In contrast, the new IEC standard (61966-2-2) for extended gamut color seems a poor choice for HDR image encoding. For the number of bits consumed, this format offers poor resolution and range compared to other HDR standards, and is not recommended. We hope that Microsoft will offer a revised standard for the scRGB encoding, or abandon it for an existing solution. Since there are no royalties or burdens associated with any of the established encodings, there is no particular reason to reinvent them.
There is much work to be done in the area of lossy compression formats for HDR images. This is needed especially for digital photography and digital cinema, where image bit rates are a very important practical consideration. We simply cannot afford to use 48 bits for every pixel value, or even 24 – we need to compress the data to store it and transmit it without exhausting our resources, and we are willing to suffer some data loss along the way, so long as it is kept (mostly) below the visible threshold.

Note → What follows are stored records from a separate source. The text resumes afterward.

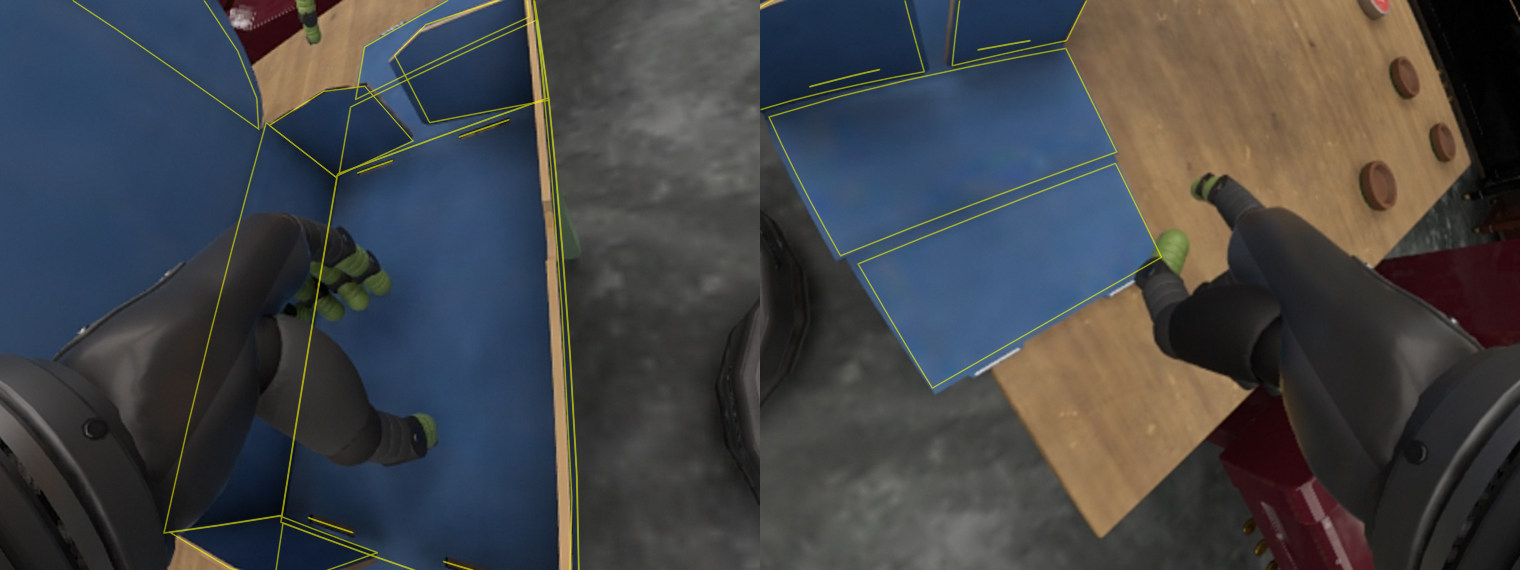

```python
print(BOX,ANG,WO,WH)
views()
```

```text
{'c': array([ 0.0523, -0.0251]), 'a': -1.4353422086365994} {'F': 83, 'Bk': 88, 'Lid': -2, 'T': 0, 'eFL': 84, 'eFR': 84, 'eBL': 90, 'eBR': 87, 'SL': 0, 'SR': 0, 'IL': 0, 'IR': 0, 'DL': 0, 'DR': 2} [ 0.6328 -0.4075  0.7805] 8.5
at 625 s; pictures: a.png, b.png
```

We said near the beginning that pixel encodings and image wrappers are largely separable problems, but they are not completely separate. Some color encodings work better than others for compression. Many compression algorithms benefit by splitting each pixel color into a luminance channel and an opponent chroma pair. This is the idea behind the YCC encoding used in JPEG, as well as the NTSC video standard, which also downsample the chrominance channels prior to transmission. ILM has experimented with an opponent color space with downsampling, which has now been included as an experimental addition to their OpenEXR library. The LogLuv encoding is perfectly matched for this type of compression, since the CIE (u´,v´) coordinates need only an offset to be an opponent chroma pair. We hope to see such an encoding in a future version of JPEG 2000, which offers a choice of original bit lengths for its color channels.